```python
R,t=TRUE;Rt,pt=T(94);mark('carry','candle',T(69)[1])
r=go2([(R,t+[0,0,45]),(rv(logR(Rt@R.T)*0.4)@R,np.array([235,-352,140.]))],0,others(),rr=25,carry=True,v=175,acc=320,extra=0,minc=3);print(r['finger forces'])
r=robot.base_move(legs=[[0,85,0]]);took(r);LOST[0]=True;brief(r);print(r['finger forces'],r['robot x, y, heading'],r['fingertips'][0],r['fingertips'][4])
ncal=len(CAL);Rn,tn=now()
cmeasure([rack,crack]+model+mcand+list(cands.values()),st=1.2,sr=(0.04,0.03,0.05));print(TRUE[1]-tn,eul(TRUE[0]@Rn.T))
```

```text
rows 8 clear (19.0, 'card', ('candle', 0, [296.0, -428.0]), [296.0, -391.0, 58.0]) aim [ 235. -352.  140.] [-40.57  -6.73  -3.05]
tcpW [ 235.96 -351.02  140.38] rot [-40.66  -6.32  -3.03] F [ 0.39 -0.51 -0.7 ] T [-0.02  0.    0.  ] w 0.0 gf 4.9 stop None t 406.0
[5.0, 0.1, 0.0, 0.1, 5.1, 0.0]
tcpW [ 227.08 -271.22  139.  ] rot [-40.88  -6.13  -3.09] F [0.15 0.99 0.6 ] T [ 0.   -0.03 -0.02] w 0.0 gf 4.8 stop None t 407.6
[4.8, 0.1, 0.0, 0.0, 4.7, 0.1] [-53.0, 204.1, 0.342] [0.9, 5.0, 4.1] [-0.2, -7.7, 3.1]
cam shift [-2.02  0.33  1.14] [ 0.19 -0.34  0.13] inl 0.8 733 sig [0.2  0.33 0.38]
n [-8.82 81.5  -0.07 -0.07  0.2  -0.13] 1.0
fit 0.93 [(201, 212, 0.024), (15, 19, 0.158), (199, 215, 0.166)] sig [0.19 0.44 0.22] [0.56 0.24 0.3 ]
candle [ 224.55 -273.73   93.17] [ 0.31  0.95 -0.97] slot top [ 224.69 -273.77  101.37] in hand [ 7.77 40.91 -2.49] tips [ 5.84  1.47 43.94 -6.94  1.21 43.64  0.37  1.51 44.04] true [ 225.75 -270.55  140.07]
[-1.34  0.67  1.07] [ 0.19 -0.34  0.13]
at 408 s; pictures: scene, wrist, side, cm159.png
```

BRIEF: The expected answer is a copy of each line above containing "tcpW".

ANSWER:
tcpW [ 235.96 -351.02  140.38] rot [-40.66  -6.32  -3.03] F [ 0.39 -0.51 -0.7 ] T [-0.02  0.    0.  ] w 0.0 gf 4.9 stop None t 406.0
tcpW [ 227.08 -271.22  139.  ] rot [-40.88  -6.13  -3.09] F [0.15 0.99 0.6 ] T [ 0.   -0.03 -0.02] w 0.0 gf 4.8 stop None t 407.6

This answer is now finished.